This striking deck’s black matte cards are stamped with gold foil, which reflect in lovely ways as you’re working with it. The illustrations on the modern Golden Thread Tarot Deck are based on the Rider-Waite ones, and fans of this dark deck say it’s easy to shuffle, durable, and it’s produced by Labyrinthos who have a pretty cool Tarot app.
Continuing with the Labyrinthos theme is the Arcana Iris Sacra Tarot Deck (which they say means “Mysteries of the Sacred Rainbow” in Latin). The card names in the deck correspond to those in the Book of Thoth deck.
Tina Gong illustrated this beautiful tarot deck inspired by vintage illustrations, astrology, and perhaps a bit of Roman mythology. She added four colors to provide an extra layer of meaning.
Zach Wong illustrated the Revelations Tarot Deck so that every card looks like a stained glass masterpiece. The powerful elements of nature are prevalent throughout, and any sea witch will adore his interpretation of the Queen of Cups. On top of all this, Wong has taken care to illustrate the cards so that the reversals are thoughtfully drawn as well.
The Delta Enduring Tarot isn’t just another variation on the Rider-Waite. The illustrations for this Kickstarter-funded deck pay homage to life on Mississippi Delta. Cups and Egan, the illustrator, has also added a few extra cards, such as Termite Swamp and Mardis Gras. In the deck, cups are represented by oysters, pentacles by cast iron skillets, wands by live oaks, and swords by moths. If you want a copy, try contacting them through the site.
The Book of Thoth Deck was created by Aleister Crowley and painted by Lady Frieda Harris between 1938 and 1943, though it wasn’t printed until 1969. If you want to go deep on a deck that’s not Rider-Waite, this is the other major branch. Eight of the Major Arcana have different names and each card in the Minor Arcana has a secondary name. For instance, the 10 of swords is also known as “ruin”. It’s the first one I learned on, and therefore, holds a special place in my heart. Also, it’s just really pretty.

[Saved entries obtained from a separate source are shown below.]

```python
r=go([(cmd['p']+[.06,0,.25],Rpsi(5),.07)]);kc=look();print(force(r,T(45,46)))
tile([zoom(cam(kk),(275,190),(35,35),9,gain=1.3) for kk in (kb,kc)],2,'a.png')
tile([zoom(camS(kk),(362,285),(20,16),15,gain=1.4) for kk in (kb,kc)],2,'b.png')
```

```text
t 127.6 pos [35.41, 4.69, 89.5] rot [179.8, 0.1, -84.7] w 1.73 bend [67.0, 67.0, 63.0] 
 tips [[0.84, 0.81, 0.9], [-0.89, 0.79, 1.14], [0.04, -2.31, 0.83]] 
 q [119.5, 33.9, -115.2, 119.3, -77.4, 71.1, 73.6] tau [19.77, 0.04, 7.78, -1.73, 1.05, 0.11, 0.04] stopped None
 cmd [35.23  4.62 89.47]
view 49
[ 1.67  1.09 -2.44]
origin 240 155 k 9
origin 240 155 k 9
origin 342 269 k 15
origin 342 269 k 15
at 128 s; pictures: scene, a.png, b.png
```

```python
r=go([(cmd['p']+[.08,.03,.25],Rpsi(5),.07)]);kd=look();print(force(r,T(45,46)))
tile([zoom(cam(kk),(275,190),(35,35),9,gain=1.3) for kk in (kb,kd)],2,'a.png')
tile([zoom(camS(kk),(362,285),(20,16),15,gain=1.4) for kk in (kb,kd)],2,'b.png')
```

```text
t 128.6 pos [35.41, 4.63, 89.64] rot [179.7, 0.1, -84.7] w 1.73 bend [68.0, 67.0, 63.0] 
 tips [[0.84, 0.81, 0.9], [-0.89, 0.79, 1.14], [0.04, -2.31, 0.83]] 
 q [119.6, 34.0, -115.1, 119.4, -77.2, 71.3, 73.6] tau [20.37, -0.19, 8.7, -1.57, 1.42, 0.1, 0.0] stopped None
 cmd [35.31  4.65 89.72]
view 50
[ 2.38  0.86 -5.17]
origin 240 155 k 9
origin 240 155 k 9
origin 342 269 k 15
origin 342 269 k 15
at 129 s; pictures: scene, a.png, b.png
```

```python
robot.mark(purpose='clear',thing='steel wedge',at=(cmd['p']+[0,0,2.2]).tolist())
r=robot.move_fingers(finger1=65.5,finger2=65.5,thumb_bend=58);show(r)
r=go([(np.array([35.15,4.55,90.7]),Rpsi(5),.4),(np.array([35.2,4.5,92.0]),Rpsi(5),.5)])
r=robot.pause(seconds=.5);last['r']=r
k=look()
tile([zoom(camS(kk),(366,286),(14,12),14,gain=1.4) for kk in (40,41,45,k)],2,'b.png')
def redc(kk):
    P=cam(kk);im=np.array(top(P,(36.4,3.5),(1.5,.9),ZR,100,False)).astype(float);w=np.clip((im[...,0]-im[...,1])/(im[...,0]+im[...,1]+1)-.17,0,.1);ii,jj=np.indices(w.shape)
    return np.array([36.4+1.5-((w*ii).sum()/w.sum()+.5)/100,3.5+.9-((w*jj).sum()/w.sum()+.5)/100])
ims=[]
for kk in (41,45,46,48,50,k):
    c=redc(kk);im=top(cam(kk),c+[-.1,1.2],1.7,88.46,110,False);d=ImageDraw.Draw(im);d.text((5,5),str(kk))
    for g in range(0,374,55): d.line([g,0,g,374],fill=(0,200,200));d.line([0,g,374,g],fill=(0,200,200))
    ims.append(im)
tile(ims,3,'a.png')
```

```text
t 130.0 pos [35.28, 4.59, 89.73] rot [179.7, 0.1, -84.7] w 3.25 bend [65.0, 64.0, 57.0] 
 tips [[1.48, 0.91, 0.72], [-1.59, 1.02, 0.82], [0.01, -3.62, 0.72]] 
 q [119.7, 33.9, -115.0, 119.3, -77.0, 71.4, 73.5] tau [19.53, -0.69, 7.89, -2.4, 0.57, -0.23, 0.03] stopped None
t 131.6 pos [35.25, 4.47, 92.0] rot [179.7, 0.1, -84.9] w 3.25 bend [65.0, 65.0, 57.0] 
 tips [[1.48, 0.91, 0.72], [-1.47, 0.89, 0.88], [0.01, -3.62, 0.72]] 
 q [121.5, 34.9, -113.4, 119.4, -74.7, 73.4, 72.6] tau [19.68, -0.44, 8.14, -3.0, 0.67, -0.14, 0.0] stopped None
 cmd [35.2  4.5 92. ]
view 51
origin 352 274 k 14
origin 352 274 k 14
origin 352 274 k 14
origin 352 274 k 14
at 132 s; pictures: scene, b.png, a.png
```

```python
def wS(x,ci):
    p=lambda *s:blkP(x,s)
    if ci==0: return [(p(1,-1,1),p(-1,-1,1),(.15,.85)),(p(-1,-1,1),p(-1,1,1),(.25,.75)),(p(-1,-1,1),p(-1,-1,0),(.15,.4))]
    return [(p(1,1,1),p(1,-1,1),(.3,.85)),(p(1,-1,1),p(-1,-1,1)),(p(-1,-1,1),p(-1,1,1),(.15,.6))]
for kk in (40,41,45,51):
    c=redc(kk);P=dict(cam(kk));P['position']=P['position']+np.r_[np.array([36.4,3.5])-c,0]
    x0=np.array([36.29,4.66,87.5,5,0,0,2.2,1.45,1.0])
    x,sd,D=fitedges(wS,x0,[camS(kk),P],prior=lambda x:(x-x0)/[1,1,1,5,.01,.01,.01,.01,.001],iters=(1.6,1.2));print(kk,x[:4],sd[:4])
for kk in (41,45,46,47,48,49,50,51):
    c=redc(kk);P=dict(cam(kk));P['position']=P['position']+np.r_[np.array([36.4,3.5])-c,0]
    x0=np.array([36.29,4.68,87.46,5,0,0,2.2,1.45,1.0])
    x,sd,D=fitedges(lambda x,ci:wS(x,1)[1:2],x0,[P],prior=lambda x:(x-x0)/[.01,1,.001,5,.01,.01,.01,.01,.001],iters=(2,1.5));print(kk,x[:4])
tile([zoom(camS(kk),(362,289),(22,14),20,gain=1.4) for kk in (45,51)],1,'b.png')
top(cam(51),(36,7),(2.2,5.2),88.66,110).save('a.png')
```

The Wildwood Tarot deck, illustrated by Will Worthington, drawn on pre-Celtic mythology and features pagan gods such as the Green Man, as well as the Archer, Shaman, Stag, and other archetypes. Many have different names than those in either the Rider-Waite or Thoth deck. It’s not necessarily best for beginners, but you should be fine if you use the book. In this tarot deck, bows replace wands, stones replace pentacles, arrows replace swords, and vessels replace cups. It pairs nicely with the Druid Animal Oracle deck.
The Wild Unknown tarot is another animal-focused deck. Unlike other color-saturated decks, Kim Krans designed this stark deck in a minimalist style, using pops of color for emphasis. Though some aspect of nature is the focus of each card, it’s not an inviting deck. However, it does have a mystical feel to it which might speak to you.
Each card in the Starchild Akashic deck features psychedelic images in pretty iridescent tones and shades of blue, purple, green, and pink. It’s one of the most eye-catching borderless decks out there. Even if you don’t read with it, it’s a nice one to have out to enjoy gazing at. It’s not necessarily a beginner divination deck as the imagery and names of the cards don’t match the common ones.
The Oddity deck is a little different than all the other decks I’ve included on this list as it’s the only one that’s Major Arcana only. The classic tattoo-inspired deck by Richard Howdy is emblazoned with illustrations reminiscent of flash tattoos and carnivals of yesteryear.
There is something simply haunting about Jeremy Hush’s tarot deck. Most of the Arthur Rackham-like illustrations have a sinister undertone or display creatures in a state of decay. If you read with these, you’ll no doubt find your mind wandering in these enchanted forests. Perhaps not the best one for divining late at night.
How could I leave off a deck that’s named after the spring holiday Ostara? This natured-themed beautiful tarot deck features illustrations from four different artists: Molly Applejohn, Eden Cooke, Krista Gibbard, and Julia Iredale. Each artist brings their own unique style to the cards. Some feel like graceful watercolors and others are simply adorable.